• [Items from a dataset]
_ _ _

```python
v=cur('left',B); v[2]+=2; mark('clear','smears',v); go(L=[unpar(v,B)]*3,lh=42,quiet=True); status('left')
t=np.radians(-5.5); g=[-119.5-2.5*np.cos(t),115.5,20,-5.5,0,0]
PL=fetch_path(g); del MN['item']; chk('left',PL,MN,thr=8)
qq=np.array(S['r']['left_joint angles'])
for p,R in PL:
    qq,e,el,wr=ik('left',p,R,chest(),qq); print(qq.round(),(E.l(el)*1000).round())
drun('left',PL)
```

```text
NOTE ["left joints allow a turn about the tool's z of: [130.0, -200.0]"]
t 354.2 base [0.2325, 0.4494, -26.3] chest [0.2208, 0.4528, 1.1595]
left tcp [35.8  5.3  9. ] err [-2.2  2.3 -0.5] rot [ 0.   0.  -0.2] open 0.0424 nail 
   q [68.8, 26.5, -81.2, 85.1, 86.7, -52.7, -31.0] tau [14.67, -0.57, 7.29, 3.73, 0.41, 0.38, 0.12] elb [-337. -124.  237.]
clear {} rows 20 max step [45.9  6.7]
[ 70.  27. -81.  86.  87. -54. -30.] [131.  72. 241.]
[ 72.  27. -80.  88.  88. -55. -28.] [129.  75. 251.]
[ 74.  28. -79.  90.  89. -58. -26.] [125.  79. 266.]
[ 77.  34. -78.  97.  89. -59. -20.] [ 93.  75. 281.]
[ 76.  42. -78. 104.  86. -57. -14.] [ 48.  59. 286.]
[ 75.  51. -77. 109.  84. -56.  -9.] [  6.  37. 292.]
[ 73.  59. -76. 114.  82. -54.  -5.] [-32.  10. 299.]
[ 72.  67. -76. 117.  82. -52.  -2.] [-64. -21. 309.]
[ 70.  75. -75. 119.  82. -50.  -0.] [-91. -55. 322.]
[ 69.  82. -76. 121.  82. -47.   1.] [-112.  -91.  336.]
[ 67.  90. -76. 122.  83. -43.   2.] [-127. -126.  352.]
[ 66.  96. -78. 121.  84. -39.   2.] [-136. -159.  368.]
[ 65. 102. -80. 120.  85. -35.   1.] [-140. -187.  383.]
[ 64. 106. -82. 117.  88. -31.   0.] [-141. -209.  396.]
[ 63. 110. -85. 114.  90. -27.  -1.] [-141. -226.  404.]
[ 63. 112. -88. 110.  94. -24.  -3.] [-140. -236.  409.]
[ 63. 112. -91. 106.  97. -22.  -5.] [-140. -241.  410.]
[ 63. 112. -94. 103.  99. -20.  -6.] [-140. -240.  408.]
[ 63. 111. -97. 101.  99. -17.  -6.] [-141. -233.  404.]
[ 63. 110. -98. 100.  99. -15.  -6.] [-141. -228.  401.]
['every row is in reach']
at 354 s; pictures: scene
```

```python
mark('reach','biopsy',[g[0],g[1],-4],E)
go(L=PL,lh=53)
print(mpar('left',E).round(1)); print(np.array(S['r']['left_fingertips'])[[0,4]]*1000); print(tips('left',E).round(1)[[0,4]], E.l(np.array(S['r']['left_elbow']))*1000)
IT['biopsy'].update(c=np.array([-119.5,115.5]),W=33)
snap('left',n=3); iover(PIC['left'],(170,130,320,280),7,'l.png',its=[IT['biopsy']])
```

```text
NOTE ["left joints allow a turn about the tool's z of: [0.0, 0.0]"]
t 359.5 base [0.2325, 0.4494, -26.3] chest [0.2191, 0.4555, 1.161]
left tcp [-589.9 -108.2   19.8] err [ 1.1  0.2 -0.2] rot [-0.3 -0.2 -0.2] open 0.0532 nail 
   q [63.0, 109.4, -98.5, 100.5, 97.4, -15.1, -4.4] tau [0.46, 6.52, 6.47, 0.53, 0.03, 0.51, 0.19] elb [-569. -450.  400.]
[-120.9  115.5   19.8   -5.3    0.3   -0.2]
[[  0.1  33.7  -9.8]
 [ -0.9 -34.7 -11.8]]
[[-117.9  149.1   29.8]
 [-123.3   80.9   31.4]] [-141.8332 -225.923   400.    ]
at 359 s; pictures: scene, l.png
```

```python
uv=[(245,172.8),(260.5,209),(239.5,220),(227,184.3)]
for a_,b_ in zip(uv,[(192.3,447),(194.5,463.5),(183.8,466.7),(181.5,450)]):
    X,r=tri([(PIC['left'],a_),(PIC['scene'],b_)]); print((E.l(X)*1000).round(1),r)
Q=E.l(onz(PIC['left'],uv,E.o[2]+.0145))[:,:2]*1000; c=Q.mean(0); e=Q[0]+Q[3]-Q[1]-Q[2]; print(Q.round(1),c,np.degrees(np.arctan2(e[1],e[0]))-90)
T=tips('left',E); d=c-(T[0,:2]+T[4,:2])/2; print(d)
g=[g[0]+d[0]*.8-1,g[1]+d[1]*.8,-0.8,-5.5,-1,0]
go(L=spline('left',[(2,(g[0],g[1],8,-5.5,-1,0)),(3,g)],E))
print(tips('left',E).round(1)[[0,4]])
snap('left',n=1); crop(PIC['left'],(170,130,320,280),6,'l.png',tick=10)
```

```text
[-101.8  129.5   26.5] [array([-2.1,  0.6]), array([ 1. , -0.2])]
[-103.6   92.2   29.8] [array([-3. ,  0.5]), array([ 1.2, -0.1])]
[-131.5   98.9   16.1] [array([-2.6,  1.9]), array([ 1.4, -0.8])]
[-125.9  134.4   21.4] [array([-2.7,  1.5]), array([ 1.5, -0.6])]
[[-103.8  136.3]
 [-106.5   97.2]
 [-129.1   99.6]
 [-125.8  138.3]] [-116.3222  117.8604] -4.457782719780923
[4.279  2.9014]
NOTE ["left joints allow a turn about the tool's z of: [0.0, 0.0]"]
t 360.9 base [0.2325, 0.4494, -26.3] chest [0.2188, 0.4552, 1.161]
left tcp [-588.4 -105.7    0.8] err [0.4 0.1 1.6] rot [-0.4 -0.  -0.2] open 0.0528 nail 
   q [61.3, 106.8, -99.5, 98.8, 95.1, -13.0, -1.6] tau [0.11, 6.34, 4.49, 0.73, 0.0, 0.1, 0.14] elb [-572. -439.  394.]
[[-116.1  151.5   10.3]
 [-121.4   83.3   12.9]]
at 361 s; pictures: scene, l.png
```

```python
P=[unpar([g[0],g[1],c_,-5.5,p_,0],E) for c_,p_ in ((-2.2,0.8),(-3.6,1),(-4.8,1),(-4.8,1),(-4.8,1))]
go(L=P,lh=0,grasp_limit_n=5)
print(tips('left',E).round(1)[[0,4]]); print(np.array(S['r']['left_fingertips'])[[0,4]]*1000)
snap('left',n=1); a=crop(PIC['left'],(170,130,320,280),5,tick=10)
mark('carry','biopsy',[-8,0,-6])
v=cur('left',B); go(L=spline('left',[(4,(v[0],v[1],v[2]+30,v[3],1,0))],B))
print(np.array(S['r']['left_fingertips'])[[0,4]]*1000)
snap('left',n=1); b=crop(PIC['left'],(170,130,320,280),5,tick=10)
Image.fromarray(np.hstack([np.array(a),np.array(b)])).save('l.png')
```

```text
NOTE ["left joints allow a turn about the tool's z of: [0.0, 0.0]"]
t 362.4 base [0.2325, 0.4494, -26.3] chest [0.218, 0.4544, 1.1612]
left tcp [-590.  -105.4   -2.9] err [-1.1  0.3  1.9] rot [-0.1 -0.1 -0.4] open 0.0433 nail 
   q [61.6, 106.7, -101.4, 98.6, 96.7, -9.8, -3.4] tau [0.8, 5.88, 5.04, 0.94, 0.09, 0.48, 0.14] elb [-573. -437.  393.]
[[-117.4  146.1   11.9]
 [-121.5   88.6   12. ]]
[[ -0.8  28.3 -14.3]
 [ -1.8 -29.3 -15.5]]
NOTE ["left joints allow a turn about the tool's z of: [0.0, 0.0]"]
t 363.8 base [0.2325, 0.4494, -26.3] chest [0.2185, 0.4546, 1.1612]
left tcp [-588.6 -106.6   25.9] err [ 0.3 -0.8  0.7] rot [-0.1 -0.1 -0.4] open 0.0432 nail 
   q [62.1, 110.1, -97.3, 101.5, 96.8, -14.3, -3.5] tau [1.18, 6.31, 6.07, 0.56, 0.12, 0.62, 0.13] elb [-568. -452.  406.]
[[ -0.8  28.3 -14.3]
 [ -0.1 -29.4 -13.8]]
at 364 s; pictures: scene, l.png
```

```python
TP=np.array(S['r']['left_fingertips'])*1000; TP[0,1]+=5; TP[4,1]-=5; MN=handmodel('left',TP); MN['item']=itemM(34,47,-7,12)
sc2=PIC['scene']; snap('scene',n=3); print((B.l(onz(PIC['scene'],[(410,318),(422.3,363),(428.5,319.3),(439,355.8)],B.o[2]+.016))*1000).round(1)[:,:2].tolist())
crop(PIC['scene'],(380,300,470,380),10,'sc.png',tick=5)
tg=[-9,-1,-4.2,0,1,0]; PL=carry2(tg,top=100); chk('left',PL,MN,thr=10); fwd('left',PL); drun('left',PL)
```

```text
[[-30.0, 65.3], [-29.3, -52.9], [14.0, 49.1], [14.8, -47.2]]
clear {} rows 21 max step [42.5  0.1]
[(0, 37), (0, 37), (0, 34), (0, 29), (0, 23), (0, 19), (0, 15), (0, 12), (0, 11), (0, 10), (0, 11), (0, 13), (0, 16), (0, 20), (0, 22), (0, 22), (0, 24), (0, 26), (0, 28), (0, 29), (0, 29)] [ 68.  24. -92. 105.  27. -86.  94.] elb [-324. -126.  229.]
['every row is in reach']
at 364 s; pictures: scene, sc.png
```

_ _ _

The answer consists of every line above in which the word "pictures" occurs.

at 354 s; pictures: scene
at 359 s; pictures: scene, l.png
at 361 s; pictures: scene, l.png
at 364 s; pictures: scene, l.png
at 364 s; pictures: scene, sc.png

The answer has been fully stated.